CLERMONT. « D’une part, nous avons des commandes personnalisées et, d’autre part, des éditions limitées. Cette année, nous ­lancerons un modèle exclusif pour les fêtes de fin d’année. Cette création ne sera disponible que dans nos boutiques partenaires pendant la période des fêtes, à un prix légèrement plus élevé que d’habitude en raison de la dorure. Le prix est principalement déterminé par la fragrance (s’il s’agit d’une eau de parfum ou d’un extrait), la complexité de la dorure, l’édition limitée et la présence ou non d’un ­coffret. Nous vendons également des coffrets backgammon noirs exclusifs avec cinq parfums.
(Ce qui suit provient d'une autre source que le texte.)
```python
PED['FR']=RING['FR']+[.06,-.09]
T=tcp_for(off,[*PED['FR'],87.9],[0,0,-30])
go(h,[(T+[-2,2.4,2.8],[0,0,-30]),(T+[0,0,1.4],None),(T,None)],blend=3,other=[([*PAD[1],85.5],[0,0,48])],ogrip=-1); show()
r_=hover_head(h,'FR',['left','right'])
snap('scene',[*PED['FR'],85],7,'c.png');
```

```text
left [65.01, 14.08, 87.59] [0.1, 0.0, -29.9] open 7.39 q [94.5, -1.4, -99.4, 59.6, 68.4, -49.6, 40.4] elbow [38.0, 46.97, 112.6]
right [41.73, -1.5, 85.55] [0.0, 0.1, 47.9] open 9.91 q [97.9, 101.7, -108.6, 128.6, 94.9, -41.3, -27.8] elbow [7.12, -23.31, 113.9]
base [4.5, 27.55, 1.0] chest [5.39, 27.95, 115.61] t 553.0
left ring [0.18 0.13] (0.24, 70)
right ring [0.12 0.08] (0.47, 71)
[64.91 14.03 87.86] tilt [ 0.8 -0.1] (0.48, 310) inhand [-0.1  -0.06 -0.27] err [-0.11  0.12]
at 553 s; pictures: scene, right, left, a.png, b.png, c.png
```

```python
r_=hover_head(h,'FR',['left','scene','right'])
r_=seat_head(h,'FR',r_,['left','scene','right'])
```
Les prix varient entre 280 à 5 000 euros. »

Qui développe les parfums pour Atelier des Ors ?

CLERMONT. « Nous travaillons depuis 10 ans avec Marie Salamagne, parfumeuse de l’entreprise suisse Firmenich (la plus grande entreprise privée de création de fragrances et d’arômes au monde, ndlr), qui a développé tous nos parfums. J’accorde de l’importance à l’héritage, aux traditions et à la transmission du savoir-faire. Nous avions l’habitude de travailler dans différents endroits, mais depuis quelques semaines, nous sommes installés au sein de la Villa Primerose à Grasse. Nous voulions tout réunir en un seul endroit. Notre partenariat avec Marie génère un sentiment de naturel, une forme de cohésion et d’alchimie. Nous aimons beaucoup travailler ensemble. Marie a également créé les parfums de la ­nouvelle collection Frivolité. Elle travaille ­actuellement sur deux nouveaux parfums qui seront lancés l’année prochaine. »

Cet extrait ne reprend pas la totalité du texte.